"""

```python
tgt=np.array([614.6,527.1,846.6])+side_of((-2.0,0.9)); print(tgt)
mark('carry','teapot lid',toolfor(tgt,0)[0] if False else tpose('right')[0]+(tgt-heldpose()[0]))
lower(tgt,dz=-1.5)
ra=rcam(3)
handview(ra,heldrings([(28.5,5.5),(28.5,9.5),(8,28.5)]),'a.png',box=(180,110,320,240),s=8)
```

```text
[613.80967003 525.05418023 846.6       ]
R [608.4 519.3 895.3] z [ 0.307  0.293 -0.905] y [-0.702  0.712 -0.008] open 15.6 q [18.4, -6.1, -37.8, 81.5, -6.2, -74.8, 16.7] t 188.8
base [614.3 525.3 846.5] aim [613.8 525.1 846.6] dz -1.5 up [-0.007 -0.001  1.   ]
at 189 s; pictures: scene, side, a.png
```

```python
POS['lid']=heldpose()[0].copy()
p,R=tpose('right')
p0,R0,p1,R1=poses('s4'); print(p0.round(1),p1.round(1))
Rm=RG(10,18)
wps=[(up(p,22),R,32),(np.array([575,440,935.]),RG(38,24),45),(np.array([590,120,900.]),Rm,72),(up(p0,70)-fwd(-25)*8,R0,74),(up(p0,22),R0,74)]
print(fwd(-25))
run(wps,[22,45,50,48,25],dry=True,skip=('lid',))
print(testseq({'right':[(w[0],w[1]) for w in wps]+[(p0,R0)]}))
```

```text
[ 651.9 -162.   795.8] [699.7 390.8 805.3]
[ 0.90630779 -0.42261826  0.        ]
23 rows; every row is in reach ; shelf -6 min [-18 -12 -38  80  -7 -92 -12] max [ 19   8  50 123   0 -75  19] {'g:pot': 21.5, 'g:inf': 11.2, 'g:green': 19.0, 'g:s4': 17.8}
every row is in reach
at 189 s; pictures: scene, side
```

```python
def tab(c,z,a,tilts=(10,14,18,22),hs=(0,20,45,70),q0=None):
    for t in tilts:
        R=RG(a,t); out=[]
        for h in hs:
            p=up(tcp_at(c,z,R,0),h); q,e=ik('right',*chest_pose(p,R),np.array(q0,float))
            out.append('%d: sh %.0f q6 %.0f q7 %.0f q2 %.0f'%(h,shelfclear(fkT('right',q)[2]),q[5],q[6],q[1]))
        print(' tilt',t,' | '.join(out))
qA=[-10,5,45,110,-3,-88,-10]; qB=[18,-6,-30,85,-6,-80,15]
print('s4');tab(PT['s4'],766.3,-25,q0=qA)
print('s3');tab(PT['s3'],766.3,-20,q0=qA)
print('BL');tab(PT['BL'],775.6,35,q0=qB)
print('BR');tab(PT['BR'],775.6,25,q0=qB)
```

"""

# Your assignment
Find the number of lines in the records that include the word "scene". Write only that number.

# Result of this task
2